Phonons can be coupled to photo-excited electrons during a Raman scattering process to relax to the ground state by emitting scattered photons. The energy difference between the incident and scattered photons can provide the frequency of a Raman mode and reveal the structural information of materials. Scientists can also more effectively estimate the intensity via electron-photon and electron-phonon interactions. Quantum interference can occur between different elementary pathways of scattering to result in the regulation of inelastic scattering efficiencies. Materials scientists have only reported the quantum interference effect in Raman scattering for two dimensional (2D) layered materials including electrostatically doped graphene and few layer molybdenum ditelluride. While quantum interference is challenging to observe, it is essential to understand fundamental interactions between light-matter to potentially regulate light scattering in materials. In this work, Zhang et al. used Rhenium dichalcogenide (ReX_2, where X equals sulfur or selenium) as a layered transitional metal dichalcogenide material with triclinic symmetry. Researchers have shown how the Re atoms in ReX₂ (X = sulfur or selenium) crystals moved away from metal sites to form Re₄ parallelograms to form a distorted crystal structure and give rise to anisotropic in-plane properties including carrier mobility, photoluminescence and Raman scattering.

The experiments

Scientists are still exploring the interactions between photons, electrons and phonons during the process of chiral Raman scattering. Zhang et al. reported the chiral Raman scattering observed in monolayer ReS₂ and ReSe₂ excited by circularly polarized light. The team induced large circular intensity via quantum interference between first-order Raman processes at different K-points in the Brillouin zone. The calculated chiral Raman spectra based on the quantum interference effect agreed well with the experiments. In the optical setup for chiral Raman scattering measurements, they used a quarter wave plate to produce right-handed or left-handed circular polarization for excitation. The scattered light could pass through the same quarter wave plate for collection without an analyzer. During the experiments, Zhang et al. mechanically exfoliated a single-layer ReS₂ on a fused silica substrate and obtained optical and atomic force microscopy images. They noted the thickness of the ReS₂ monolayer and calculated the eigenvectors of the Raman-active vibrational modes via density functional theory. Due to its triclinic symmetry, the layered ReX₂ had two vertical orientations. Similarly, chiral Raman scattering spectra of the monolayer contained two different orientations, which Zhang et al. distinguished using annular dark-field scanning transmission electron microscopy. To further understand chiral Raman scattering, the team explored scattering efficiencies of ReS₂ (+) and ReS₂ (-), as a function of rotation angle of the quarter wave plate. Chirality in two-dimensions arose when distinct enantiomers are confined to a plane; however, the method in which chiral Raman responses arise from the microcosmic view of the electron/photon and electron/phonon interactions is still not understood in this instance.

Theoretical calculations and chiral Raman response

To calculate the large circular intensity differential observed in ReS_2, the team measured the first-order Raman scattering via third-order perturbation theory.

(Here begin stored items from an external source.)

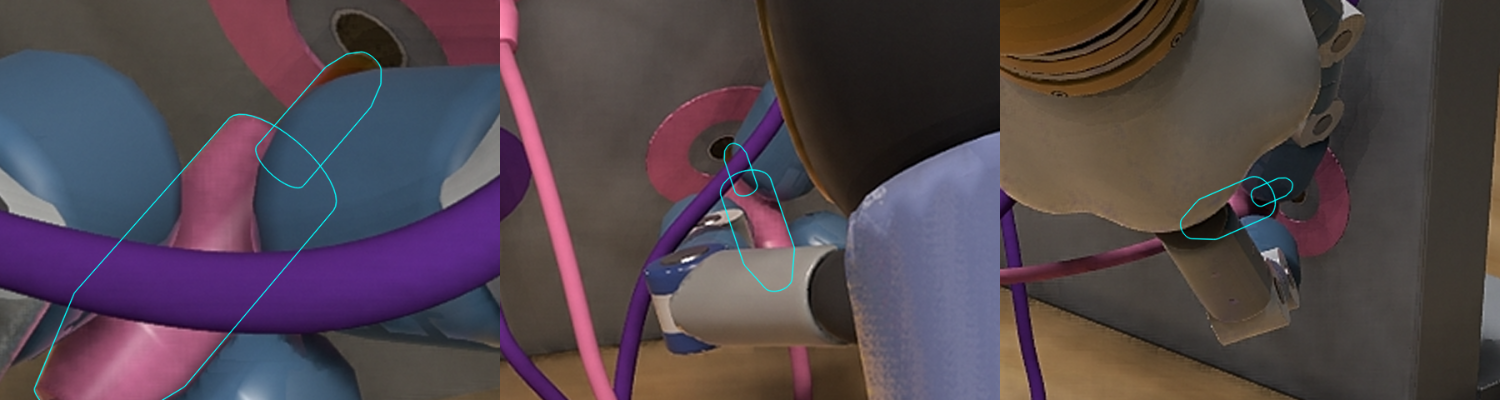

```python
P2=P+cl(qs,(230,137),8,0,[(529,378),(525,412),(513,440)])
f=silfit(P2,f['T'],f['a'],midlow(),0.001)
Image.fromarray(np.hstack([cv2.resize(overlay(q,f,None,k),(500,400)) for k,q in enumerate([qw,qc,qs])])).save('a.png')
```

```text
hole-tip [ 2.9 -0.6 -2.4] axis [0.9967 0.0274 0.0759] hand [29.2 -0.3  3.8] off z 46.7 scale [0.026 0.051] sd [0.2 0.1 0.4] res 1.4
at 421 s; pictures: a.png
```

The scientists calculated the Raman intensity and Raman tensor via the electronic band structure and phonon dispersion of ReS_2. The results of the calculated Raman spectra showed how chiral Raman scattering of ReS₂ arose from the interference effects between all possible quantum pathways of elementary transitions. The scientists noted that while quantum interference effect in Raman scattering was reported in other 2D materials, this was a first-in-study outcome, leading to a pronounced chiral Raman response. The team showed how chiral Raman scattering was also observed in other triclinic 2D layered materials, such as ReSe₂, where the crystal structure of ReSe₂ had similarities to ReS_2.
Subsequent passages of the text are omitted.